The Financial Conduct Authority has secured a confiscation order against a former Goldman Sachs analyst convicted of insider trading.
The FCA secured £586,711.01 against Mohammed Zina, who was jailed for 22 months last February.
The order, which was granted last Wednesday (29 January), amounts to all of Zina’s available assets.
Zina, 26, will have to pay the amount within three months or face a further five years in prison.
The FCA’s joint executive director of enforcement and market oversight, Therese Chambers, said: “Insider dealing harms the integrity of our markets. As well as prosecuting insider dealers, we will not allow them to keep any part of their illicit profits. We have confiscated the entirety of Mr Zina’s assets, demonstrating that crime does not pay.”

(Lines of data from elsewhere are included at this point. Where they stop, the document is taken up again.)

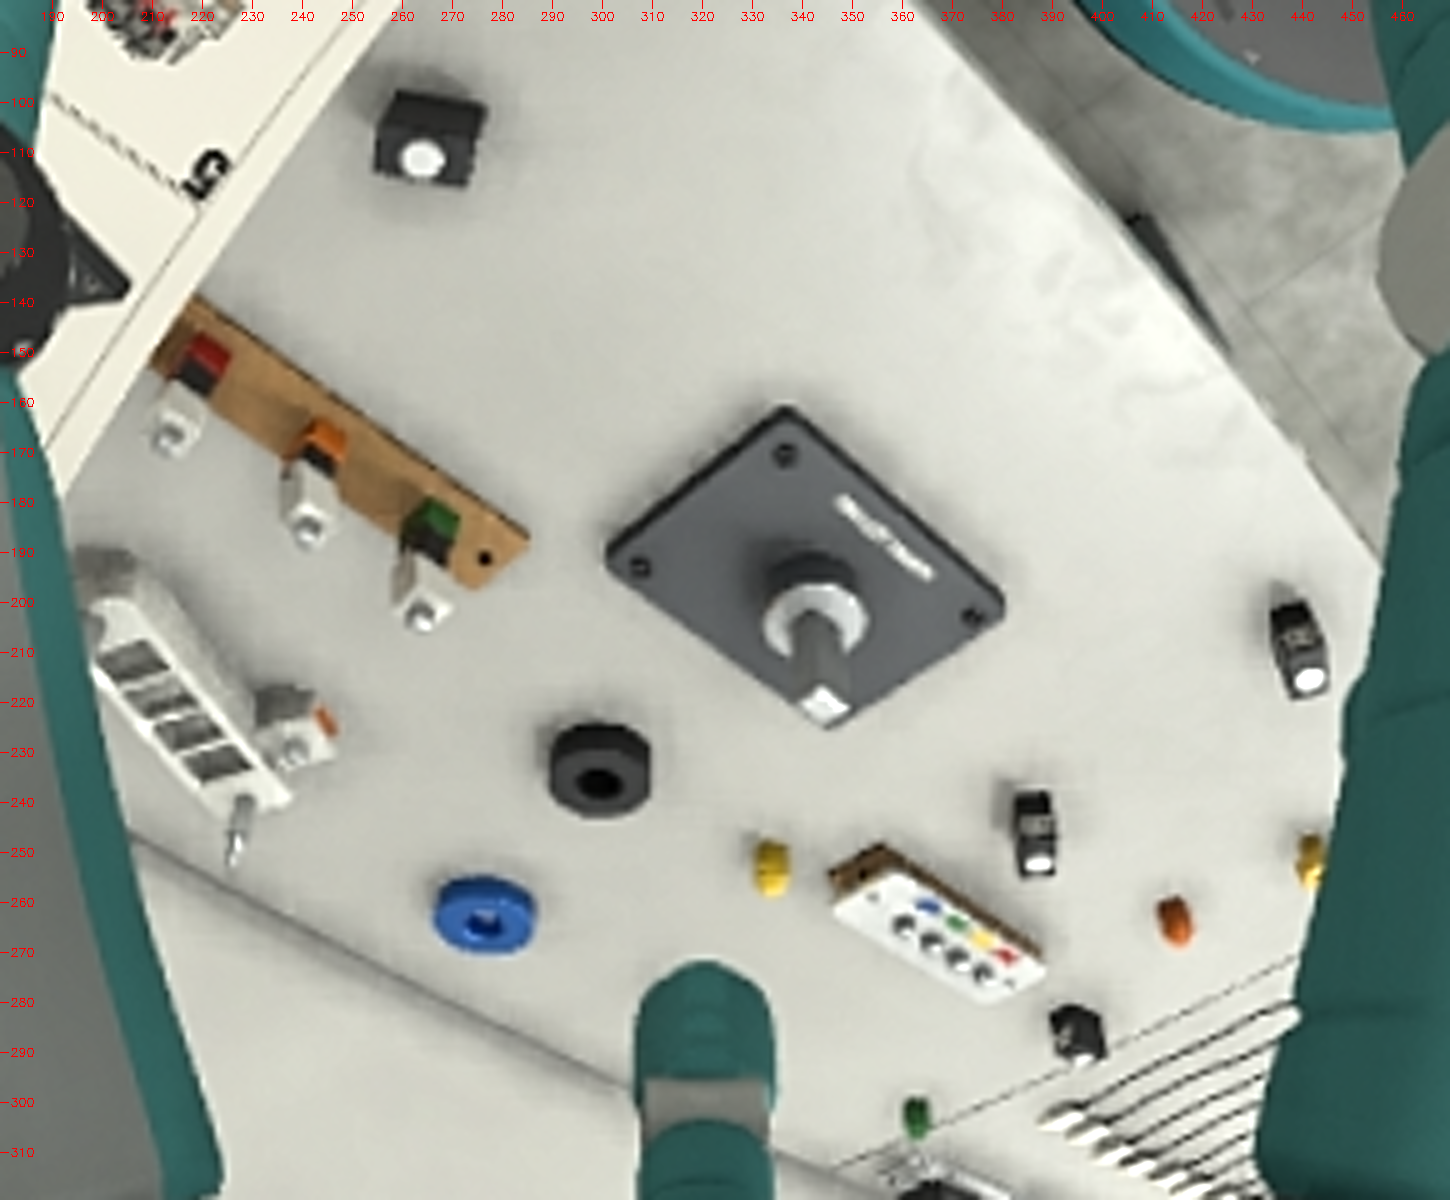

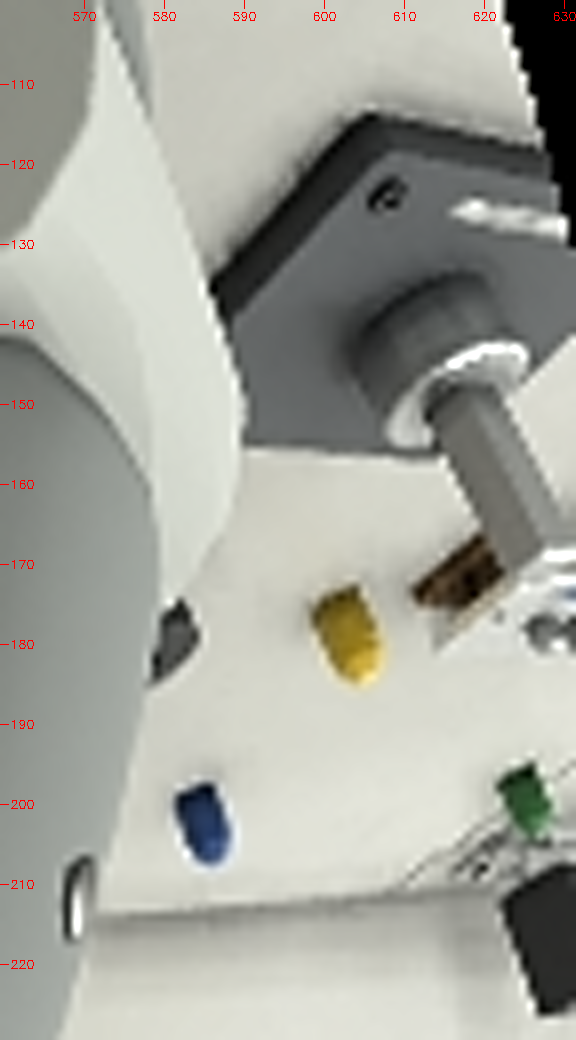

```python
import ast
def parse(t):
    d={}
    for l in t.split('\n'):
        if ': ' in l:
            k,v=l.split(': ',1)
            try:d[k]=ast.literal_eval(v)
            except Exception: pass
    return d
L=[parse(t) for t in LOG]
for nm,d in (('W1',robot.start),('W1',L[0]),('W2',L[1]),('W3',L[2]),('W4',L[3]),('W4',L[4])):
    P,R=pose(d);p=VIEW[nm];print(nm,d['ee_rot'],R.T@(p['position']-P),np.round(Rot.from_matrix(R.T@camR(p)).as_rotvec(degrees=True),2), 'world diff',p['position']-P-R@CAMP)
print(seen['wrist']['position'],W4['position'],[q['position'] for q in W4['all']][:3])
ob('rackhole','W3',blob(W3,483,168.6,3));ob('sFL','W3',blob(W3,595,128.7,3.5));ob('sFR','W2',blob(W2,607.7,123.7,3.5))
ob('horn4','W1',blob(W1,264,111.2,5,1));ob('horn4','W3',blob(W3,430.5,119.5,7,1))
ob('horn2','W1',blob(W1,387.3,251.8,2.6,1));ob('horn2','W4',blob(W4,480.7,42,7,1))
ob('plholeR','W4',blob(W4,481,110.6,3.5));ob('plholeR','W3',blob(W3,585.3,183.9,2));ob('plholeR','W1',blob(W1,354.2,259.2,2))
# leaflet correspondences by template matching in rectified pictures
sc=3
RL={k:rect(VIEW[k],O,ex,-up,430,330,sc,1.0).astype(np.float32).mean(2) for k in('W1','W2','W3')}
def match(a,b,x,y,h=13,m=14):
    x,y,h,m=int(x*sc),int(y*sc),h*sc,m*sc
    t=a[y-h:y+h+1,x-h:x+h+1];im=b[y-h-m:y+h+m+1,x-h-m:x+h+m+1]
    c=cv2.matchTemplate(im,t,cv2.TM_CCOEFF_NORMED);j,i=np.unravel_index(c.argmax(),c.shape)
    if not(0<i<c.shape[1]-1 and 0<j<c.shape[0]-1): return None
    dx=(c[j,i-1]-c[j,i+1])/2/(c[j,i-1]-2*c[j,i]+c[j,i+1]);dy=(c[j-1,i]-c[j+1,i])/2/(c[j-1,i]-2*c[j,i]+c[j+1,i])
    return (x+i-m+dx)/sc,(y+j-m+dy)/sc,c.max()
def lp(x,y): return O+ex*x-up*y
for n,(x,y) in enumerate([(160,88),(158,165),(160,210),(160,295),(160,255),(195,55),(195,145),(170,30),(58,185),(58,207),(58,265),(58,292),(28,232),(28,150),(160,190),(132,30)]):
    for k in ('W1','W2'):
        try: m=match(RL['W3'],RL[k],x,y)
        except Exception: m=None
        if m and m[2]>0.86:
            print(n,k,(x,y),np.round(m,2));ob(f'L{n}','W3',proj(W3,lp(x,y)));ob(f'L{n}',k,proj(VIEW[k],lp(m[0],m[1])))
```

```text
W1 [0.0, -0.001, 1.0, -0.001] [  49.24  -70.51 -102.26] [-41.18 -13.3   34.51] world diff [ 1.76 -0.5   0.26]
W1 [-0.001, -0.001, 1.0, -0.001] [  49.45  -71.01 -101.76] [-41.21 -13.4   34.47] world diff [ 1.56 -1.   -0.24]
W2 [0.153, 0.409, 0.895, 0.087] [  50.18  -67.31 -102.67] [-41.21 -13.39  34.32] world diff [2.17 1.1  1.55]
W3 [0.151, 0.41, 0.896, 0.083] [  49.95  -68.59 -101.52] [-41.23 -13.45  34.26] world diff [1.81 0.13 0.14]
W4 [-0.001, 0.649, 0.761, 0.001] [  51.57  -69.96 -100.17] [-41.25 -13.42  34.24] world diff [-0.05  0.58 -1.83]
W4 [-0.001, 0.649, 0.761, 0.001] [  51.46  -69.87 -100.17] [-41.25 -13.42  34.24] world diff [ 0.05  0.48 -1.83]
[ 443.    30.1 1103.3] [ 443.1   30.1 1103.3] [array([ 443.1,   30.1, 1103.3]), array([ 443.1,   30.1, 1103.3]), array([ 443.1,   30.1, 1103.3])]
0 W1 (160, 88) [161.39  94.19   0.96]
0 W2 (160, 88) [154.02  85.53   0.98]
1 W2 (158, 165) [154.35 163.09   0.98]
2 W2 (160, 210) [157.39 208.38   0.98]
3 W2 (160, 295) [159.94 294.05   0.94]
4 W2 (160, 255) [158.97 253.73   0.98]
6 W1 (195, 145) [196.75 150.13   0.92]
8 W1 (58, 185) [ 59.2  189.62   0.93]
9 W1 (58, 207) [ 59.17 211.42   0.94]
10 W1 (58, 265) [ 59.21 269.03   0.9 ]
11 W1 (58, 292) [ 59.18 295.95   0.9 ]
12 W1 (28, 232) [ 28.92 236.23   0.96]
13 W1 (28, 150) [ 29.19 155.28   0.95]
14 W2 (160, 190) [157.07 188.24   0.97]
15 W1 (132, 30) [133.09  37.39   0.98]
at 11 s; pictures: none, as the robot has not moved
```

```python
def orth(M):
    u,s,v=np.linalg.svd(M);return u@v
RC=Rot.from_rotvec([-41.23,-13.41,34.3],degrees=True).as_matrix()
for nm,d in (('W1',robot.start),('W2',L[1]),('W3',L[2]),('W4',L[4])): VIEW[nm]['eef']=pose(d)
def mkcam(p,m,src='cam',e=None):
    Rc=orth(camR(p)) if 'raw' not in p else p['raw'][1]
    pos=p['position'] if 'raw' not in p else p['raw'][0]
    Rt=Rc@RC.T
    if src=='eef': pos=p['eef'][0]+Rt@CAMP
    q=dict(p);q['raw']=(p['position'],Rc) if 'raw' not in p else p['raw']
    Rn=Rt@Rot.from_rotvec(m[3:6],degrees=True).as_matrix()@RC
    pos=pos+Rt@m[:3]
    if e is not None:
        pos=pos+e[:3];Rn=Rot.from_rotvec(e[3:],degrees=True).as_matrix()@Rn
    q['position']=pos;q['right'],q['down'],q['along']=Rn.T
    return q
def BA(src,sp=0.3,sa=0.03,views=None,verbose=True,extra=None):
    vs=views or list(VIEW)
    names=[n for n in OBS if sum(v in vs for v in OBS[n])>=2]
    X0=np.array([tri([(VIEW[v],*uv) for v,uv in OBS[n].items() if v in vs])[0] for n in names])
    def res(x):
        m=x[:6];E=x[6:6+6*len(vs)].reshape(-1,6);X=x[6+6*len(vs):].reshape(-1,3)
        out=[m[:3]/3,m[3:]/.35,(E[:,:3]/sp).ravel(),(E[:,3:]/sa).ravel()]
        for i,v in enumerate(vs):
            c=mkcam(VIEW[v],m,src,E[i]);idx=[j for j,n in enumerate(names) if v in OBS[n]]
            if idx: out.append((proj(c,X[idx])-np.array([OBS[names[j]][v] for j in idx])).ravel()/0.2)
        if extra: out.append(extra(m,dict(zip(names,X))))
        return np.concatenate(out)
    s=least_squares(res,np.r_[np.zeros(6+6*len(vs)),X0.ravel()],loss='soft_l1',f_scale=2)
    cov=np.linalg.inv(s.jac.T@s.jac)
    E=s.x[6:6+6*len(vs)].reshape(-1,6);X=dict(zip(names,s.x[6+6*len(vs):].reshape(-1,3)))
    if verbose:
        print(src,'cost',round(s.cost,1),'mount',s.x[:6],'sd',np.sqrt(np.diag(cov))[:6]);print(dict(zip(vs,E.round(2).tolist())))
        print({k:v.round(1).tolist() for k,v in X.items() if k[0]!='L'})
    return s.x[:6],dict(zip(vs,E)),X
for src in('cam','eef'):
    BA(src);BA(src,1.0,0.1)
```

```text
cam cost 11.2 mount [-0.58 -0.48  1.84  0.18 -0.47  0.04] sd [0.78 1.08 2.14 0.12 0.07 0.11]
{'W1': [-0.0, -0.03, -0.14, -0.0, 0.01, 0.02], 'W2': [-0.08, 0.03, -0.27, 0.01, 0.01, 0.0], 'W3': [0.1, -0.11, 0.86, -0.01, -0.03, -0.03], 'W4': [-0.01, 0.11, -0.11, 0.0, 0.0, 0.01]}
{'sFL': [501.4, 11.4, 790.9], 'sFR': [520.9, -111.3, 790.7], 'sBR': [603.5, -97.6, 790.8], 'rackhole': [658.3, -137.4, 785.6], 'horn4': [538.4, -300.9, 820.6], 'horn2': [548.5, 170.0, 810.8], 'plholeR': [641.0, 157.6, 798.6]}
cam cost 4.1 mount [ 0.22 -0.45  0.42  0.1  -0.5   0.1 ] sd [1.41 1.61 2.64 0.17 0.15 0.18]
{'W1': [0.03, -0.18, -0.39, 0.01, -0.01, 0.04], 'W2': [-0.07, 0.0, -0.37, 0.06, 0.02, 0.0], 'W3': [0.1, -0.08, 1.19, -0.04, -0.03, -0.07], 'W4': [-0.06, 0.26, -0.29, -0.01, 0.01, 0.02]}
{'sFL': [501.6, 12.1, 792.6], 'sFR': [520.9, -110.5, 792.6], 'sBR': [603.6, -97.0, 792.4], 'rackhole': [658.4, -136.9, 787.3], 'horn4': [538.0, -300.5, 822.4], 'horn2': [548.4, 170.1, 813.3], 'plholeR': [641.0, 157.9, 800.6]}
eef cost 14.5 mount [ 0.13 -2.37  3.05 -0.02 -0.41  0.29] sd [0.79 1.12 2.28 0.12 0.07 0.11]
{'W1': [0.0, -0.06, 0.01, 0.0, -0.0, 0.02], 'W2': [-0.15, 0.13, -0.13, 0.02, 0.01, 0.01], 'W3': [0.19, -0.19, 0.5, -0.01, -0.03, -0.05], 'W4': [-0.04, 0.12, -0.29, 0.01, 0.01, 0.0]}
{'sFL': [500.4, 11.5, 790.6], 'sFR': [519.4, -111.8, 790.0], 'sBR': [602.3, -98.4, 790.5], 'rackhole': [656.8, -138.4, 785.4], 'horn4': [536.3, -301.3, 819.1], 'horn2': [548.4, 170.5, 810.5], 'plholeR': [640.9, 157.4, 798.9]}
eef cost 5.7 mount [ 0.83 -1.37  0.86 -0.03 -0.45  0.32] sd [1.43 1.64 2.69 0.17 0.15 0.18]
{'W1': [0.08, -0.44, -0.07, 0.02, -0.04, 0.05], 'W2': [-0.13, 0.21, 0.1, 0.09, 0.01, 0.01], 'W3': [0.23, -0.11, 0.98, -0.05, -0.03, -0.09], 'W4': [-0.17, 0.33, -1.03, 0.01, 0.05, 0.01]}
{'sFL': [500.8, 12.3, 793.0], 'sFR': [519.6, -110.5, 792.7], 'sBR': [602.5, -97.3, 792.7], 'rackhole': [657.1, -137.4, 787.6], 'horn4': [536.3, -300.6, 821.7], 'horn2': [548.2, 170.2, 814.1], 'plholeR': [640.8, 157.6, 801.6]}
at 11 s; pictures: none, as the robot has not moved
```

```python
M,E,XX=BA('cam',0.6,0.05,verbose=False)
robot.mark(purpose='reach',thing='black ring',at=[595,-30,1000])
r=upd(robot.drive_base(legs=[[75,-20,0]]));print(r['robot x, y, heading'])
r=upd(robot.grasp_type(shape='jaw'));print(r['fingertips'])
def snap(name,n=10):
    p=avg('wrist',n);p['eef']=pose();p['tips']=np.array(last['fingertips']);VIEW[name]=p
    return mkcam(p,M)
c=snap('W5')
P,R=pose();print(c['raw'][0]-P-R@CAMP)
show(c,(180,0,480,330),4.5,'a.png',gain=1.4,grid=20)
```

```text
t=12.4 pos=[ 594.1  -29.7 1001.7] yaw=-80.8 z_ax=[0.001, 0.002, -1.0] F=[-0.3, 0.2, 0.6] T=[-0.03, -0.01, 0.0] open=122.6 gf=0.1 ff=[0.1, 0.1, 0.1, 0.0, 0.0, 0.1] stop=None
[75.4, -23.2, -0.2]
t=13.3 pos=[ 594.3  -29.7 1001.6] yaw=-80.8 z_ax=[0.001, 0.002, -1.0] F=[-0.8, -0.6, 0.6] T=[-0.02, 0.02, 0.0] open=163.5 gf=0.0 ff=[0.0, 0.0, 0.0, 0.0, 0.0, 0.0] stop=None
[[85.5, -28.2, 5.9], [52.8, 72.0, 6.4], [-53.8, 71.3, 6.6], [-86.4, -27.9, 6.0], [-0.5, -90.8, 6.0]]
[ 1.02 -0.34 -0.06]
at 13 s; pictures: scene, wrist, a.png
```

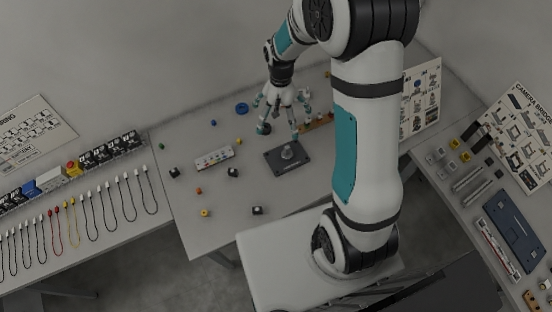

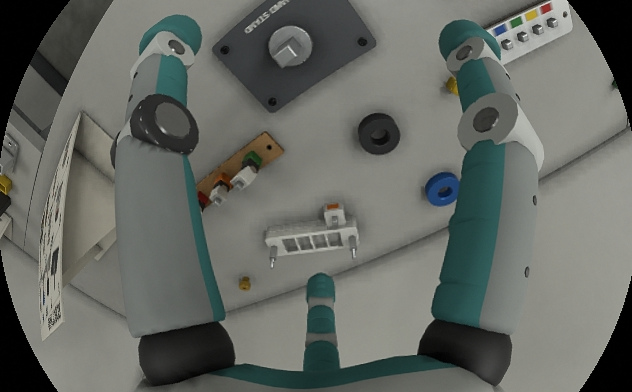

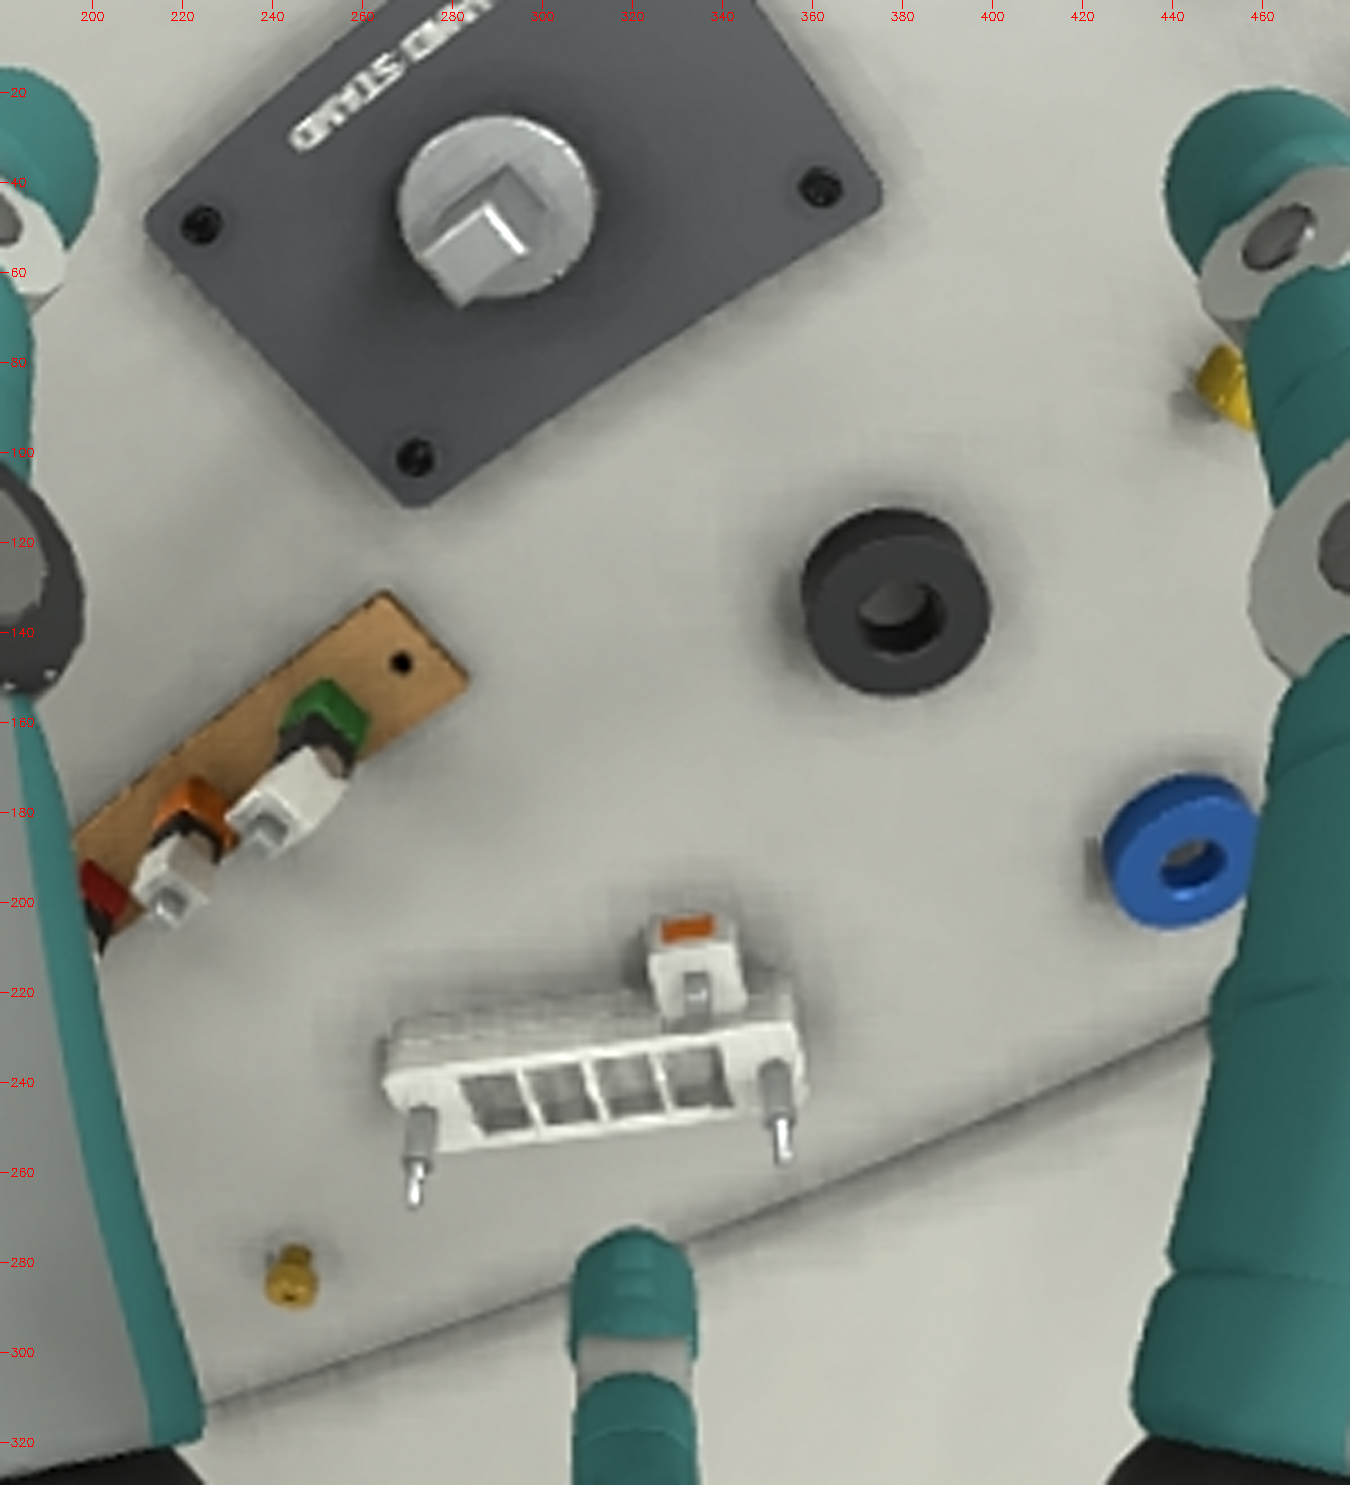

The FCA prosecuted Zina in 2023 following concerns over insider trading.
The regulator said Zina worked as an analyst at Goldman Sachs International between 2014 and December 2017.
In 2016, he joined the investment firm’s Conflicts Resolutions Group. In that role he came into possession of inside information relating to potential mergers and acquisitions his employer was advising on.
Zina dealt in six shareholdings using this inside information. The six shareholdings were Arm Holdings plc, Alternative Networks plc, Punch Taverns plc, Shawbrook plc, HSN Inc and Snyder’s Lance Inc.
The total returns from trading in these stocks was approximately £140,486.
The trading was partly funded by three loans, fraudulently obtained from Tesco Bank, totalling £95,000.
The FCA said Zina’s benefit across all his offences including fraud amounting to £1,091,424.72, when adjusted for inflation.